Billy:  Pass the butter.
Mother:  What’s the magic word?
Billy:  Please?
Now, it is not my intention to say that we should not teach our children how to be polite.  On the contrary I think the standards of polite behavior should be more strictly enforced, but that is not what is transpiring in the above dialogue.  Billy is not learning etiquette; he thinks he is learning magic words.  Of course, it will be argued that it is just a figure of speech but I would be disinclined to agree.  Kids know what magic is, and if they are forever denied what they seek until they speak a ‘magic word’ what other conclusion can they reach but what is constantly reinforced?
If the jury needs further proof, I direct their attention to any retail outlet across the nation where a child is asking for something.
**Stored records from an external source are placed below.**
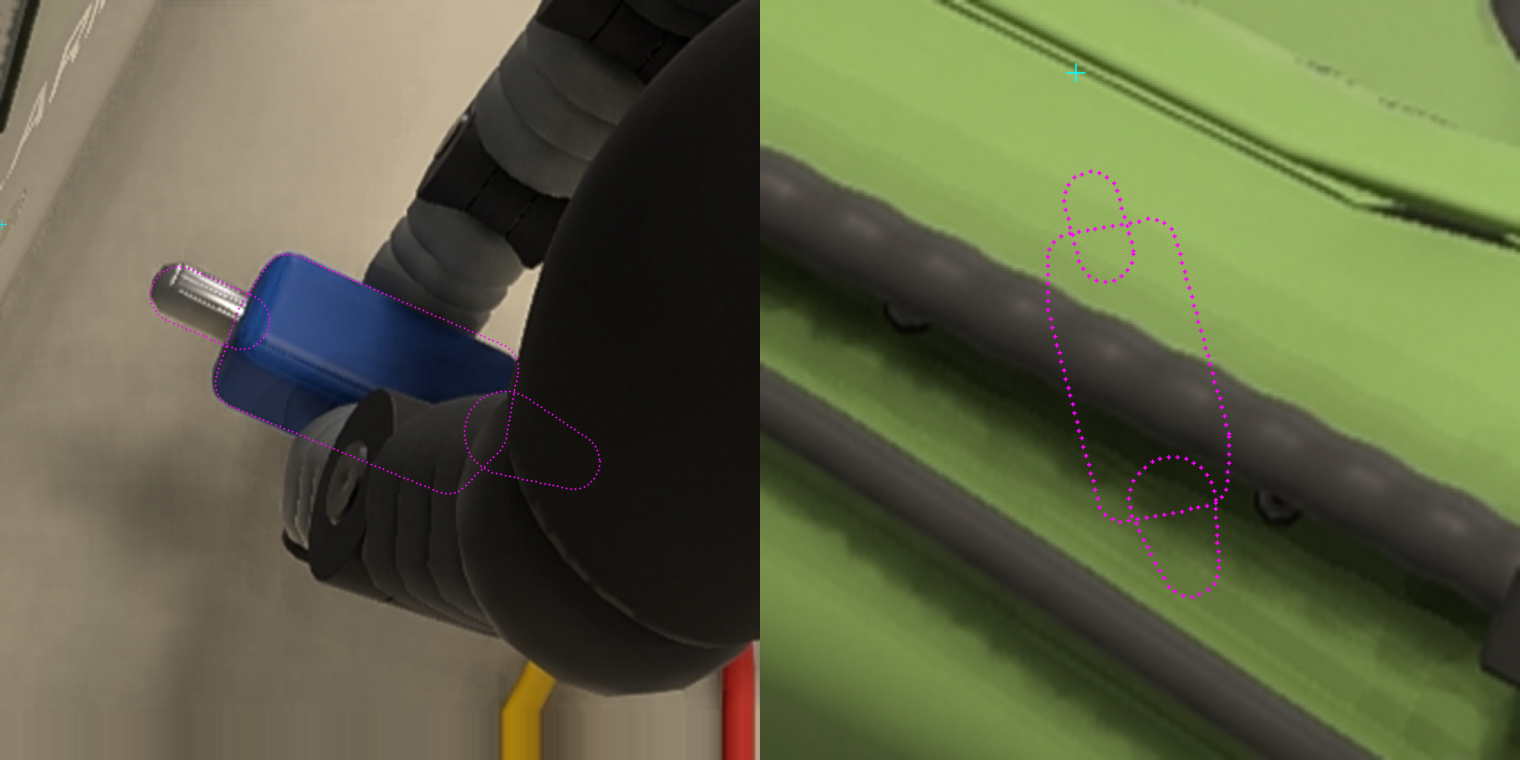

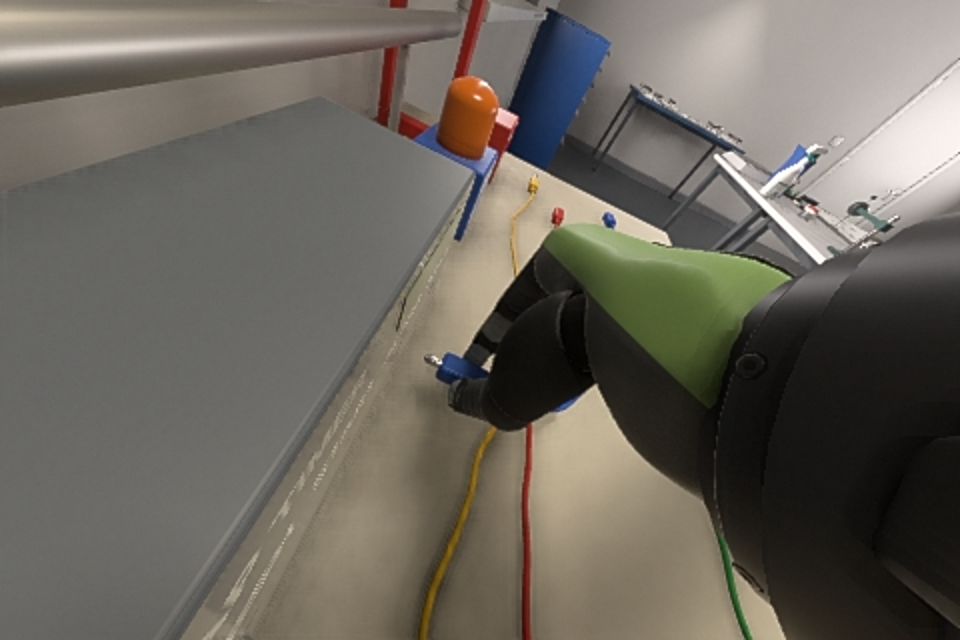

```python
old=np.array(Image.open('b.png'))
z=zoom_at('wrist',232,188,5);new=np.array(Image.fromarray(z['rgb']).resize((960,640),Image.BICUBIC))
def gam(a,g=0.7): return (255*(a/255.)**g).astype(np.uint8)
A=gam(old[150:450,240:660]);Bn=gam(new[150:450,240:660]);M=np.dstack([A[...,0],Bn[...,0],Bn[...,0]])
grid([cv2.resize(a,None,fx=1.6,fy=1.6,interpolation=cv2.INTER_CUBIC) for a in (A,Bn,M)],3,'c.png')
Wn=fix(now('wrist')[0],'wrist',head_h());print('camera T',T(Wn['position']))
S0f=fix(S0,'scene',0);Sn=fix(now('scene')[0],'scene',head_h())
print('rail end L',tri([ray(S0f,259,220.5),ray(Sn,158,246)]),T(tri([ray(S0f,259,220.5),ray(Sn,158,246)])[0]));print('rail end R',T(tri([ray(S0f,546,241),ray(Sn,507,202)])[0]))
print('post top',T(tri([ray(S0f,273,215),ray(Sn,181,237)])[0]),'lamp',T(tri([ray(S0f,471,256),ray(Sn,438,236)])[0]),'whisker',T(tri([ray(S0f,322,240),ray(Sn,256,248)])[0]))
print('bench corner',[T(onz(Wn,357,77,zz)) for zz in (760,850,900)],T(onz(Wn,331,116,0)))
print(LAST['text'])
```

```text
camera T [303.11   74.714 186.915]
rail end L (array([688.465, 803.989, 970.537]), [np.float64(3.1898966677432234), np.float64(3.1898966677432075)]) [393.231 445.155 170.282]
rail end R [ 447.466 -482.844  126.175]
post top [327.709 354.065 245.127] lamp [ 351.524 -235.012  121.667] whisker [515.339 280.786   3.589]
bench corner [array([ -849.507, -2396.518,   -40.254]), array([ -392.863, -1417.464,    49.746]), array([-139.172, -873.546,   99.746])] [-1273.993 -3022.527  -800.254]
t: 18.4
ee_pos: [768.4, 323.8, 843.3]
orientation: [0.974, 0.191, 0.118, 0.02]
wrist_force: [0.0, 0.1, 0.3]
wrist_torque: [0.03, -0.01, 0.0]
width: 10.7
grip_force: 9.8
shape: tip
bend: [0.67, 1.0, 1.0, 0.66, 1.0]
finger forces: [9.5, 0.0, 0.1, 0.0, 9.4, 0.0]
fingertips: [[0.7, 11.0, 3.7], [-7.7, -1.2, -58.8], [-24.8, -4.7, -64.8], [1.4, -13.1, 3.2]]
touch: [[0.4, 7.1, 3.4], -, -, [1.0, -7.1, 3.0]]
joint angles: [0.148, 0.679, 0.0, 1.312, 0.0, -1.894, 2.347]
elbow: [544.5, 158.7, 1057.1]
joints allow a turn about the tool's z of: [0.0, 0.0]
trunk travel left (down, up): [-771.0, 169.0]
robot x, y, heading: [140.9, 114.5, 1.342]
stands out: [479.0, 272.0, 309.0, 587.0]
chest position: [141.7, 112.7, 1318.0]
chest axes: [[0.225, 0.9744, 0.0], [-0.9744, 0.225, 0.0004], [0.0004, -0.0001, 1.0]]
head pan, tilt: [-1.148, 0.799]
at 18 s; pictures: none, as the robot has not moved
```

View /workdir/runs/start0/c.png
Child:  Can I have (insert virtually anything)?
Parent:  No
Child:  PuhLEASE?!?!
The child believes that the magic word can transform a no into a yes.  It is not the child’s fault; it is only doing what it has been taught.  And if the parent EVER gives in to this tactic, it will only reinforce in the child’s mind that this is the way it works.
It was a belief in magic words that caused Demi Moore’s character, Lieutenant Commander Galloway in A Few Good Men, to ‘strenuously object’ in the courtroom, much to the derision of the bench and the ridicule of her own camp.  She should have been taught, at a young age, that there are no magic words which will change reality from what you do not want it to be into what you wish it to be.
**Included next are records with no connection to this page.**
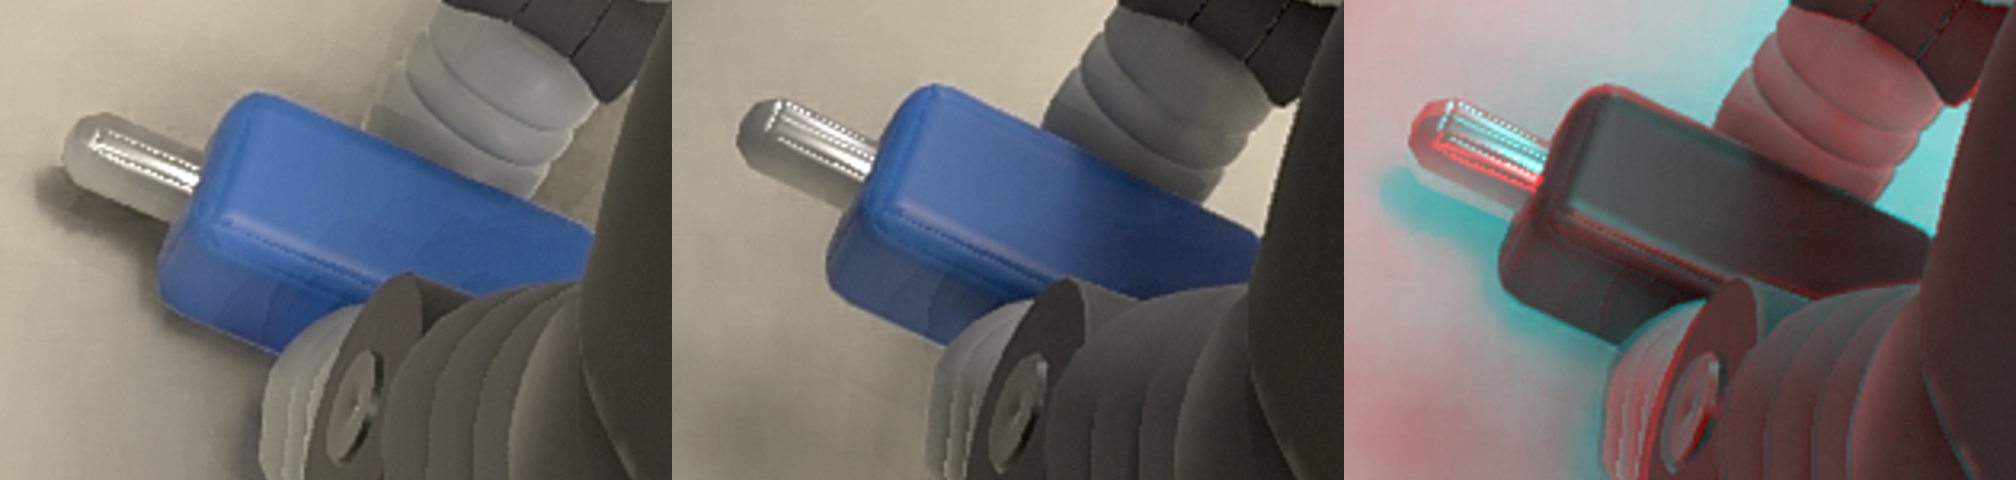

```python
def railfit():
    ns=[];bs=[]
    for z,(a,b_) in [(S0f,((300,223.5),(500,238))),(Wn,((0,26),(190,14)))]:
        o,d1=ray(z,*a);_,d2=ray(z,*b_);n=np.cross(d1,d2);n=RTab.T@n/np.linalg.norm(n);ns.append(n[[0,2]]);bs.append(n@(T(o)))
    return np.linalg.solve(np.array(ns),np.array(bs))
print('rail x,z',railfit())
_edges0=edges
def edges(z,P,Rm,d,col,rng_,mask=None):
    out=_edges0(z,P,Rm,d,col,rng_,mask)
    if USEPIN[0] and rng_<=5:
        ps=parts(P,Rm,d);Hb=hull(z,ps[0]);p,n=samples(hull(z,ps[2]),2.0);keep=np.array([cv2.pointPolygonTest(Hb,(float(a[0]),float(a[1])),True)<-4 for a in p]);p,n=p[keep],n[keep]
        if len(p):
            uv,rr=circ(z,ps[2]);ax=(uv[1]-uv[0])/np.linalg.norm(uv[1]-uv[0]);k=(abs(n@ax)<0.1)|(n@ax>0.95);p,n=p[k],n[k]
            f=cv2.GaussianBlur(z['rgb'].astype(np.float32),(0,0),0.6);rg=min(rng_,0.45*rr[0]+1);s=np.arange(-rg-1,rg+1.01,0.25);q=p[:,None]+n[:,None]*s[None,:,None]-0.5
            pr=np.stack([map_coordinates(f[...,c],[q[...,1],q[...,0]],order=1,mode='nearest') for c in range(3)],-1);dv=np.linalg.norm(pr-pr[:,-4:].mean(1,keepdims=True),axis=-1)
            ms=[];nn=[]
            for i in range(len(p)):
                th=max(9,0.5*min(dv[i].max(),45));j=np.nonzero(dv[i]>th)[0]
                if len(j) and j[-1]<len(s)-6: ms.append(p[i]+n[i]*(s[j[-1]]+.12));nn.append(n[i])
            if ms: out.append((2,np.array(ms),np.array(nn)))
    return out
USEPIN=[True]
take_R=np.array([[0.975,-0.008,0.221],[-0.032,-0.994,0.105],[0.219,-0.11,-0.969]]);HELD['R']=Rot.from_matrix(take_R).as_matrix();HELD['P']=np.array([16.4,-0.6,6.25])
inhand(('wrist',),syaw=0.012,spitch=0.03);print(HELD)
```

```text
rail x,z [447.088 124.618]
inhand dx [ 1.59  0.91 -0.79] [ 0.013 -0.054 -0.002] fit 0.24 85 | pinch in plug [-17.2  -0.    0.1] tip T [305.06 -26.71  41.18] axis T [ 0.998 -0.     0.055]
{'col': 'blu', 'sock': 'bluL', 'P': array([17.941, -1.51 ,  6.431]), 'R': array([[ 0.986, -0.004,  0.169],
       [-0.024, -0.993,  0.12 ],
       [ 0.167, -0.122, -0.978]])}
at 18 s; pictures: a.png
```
Authority figures may be swayed by our arguments but they will rarely acquiesce to our pleas (and is the homonym merely a coincidence?  I think not) alone.  There are no magic words.  And if human authority is immune to our supplication, Nature is even more so.  She will not listen to even our most eloquent argument, let alone our most impassioned (or spoiled) demand.  Words can be used in a conflict to negotiate a compromise with other humans, but reality does not compromise, and we shouldn’t teach our children that there is a chance it will. 

15 July, 2008

On morality

The concept of morality seems to have been confused in modern day language. The fact that there is a group which is ludicrously labeled ‘the Moral Majority’ in my country would lead one to believe that everyone else who is not blessed to belong to that group has no morality whatsoever, that we belong instead to the ‘immoral minority’. I use the term ‘minority’ only with tongue in cheek to contrast their pompous name and I suspect that, in the final count, there are more of us than them.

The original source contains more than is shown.